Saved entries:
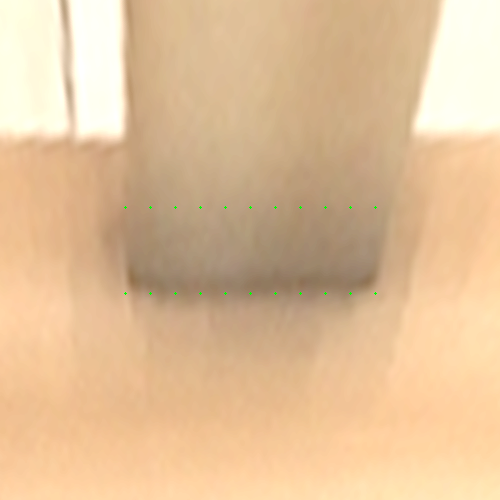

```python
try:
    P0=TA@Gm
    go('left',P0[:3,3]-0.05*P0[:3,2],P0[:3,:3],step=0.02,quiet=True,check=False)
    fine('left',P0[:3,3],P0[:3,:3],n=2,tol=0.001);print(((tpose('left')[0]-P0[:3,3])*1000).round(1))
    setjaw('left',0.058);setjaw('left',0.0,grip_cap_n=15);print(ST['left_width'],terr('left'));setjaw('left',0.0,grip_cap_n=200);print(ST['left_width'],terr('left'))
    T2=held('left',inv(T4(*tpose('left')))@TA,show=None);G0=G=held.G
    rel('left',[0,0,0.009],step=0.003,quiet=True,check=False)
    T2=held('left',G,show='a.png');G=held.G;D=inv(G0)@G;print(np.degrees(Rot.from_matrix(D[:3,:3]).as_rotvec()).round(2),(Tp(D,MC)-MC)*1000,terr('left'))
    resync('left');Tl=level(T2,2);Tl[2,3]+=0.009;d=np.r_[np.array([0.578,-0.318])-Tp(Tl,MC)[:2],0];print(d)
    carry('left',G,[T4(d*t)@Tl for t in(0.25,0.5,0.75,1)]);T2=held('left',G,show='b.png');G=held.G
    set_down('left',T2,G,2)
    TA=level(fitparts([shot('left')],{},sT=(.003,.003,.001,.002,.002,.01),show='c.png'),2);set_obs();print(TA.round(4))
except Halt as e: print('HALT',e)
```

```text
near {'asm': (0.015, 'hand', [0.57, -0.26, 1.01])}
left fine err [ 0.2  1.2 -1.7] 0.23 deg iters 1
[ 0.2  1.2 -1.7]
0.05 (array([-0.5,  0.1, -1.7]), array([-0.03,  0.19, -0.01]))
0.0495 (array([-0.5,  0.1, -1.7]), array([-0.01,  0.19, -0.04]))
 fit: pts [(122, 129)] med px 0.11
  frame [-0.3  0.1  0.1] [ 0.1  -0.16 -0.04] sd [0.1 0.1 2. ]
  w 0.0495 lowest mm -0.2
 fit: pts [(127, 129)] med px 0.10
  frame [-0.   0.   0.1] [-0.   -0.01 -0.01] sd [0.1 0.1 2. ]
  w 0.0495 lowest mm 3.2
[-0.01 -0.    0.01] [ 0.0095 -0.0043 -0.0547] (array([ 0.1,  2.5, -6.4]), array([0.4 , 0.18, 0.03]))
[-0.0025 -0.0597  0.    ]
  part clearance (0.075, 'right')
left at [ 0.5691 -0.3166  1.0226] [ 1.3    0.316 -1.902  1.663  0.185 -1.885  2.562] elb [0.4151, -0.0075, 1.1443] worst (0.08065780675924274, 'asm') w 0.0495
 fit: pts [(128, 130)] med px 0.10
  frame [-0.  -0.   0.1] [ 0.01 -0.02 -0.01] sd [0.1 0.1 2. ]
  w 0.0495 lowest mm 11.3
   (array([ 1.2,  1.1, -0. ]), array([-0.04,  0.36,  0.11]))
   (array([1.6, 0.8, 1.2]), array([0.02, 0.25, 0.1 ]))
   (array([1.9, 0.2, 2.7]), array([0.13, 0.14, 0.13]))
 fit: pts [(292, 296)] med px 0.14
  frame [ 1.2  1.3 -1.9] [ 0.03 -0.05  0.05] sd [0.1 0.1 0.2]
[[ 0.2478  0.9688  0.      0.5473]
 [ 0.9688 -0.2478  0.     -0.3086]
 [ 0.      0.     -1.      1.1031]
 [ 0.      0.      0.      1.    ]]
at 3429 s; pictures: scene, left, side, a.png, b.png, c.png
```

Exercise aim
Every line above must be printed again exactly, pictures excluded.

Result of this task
```python
try:
    P0=TA@Gm
    go('left',P0[:3,3]-0.05*P0[:3,2],P0[:3,:3],step=0.02,quiet=True,check=False)
    fine('left',P0[:3,3],P0[:3,:3],n=2,tol=0.001);print(((tpose('left')[0]-P0[:3,3])*1000).round(1))
    setjaw('left',0.058);setjaw('left',0.0,grip_cap_n=15);print(ST['left_width'],terr('left'));setjaw('left',0.0,grip_cap_n=200);print(ST['left_width'],terr('left'))
    T2=held('left',inv(T4(*tpose('left')))@TA,show=None);G0=G=held.G
    rel('left',[0,0,0.009],step=0.003,quiet=True,check=False)
    T2=held('left',G,show='a.png');G=held.G;D=inv(G0)@G;print(np.degrees(Rot.from_matrix(D[:3,:3]).as_rotvec()).round(2),(Tp(D,MC)-MC)*1000,terr('left'))
    resync('left');Tl=level(T2,2);Tl[2,3]+=0.009;d=np.r_[np.array([0.578,-0.318])-Tp(Tl,MC)[:2],0];print(d)
    carry('left',G,[T4(d*t)@Tl for t in(0.25,0.5,0.75,1)]);T2=held('left',G,show='b.png');G=held.G
    set_down('left',T2,G,2)
    TA=level(fitparts([shot('left')],{},sT=(.003,.003,.001,.002,.002,.01),show='c.png'),2);set_obs();print(TA.round(4))
except Halt as e: print('HALT',e)
```

```text
near {'asm': (0.015, 'hand', [0.57, -0.26, 1.01])}
left fine err [ 0.2  1.2 -1.7] 0.23 deg iters 1
[ 0.2  1.2 -1.7]
0.05 (array([-0.5,  0.1, -1.7]), array([-0.03,  0.19, -0.01]))
0.0495 (array([-0.5,  0.1, -1.7]), array([-0.01,  0.19, -0.04]))
 fit: pts [(122, 129)] med px 0.11
  frame [-0.3  0.1  0.1] [ 0.1  -0.16 -0.04] sd [0.1 0.1 2. ]
  w 0.0495 lowest mm -0.2
 fit: pts [(127, 129)] med px 0.10
  frame [-0.   0.   0.1] [-0.   -0.01 -0.01] sd [0.1 0.1 2. ]
  w 0.0495 lowest mm 3.2
[-0.01 -0.    0.01] [ 0.0095 -0.0043 -0.0547] (array([ 0.1,  2.5, -6.4]), array([0.4 , 0.18, 0.03]))
[-0.0025 -0.0597  0.    ]
  part clearance (0.075, 'right')
left at [ 0.5691 -0.3166  1.0226] [ 1.3    0.316 -1.902  1.663  0.185 -1.885  2.562] elb [0.4151, -0.0075, 1.1443] worst (0.08065780675924274, 'asm') w 0.0495
 fit: pts [(128, 130)] med px 0.10
  frame [-0.  -0.   0.1] [ 0.01 -0.02 -0.01] sd [0.1 0.1 2. ]
  w 0.0495 lowest mm 11.3
   (array([ 1.2,  1.1, -0. ]), array([-0.04,  0.36,  0.11]))
   (array([1.6, 0.8, 1.2]), array([0.02, 0.25, 0.1 ]))
   (array([1.9, 0.2, 2.7]), array([0.13, 0.14, 0.13]))
 fit: pts [(292, 296)] med px 0.14
  frame [ 1.2  1.3 -1.9] [ 0.03 -0.05  0.05] sd [0.1 0.1 0.2]
[[ 0.2478  0.9688  0.      0.5473]
 [ 0.9688 -0.2478  0.     -0.3086]
 [ 0.      0.     -1.      1.1031]
 [ 0.      0.      0.      1.    ]]
at 3429 s; pictures: scene, left, side, a.png, b.png, c.png
```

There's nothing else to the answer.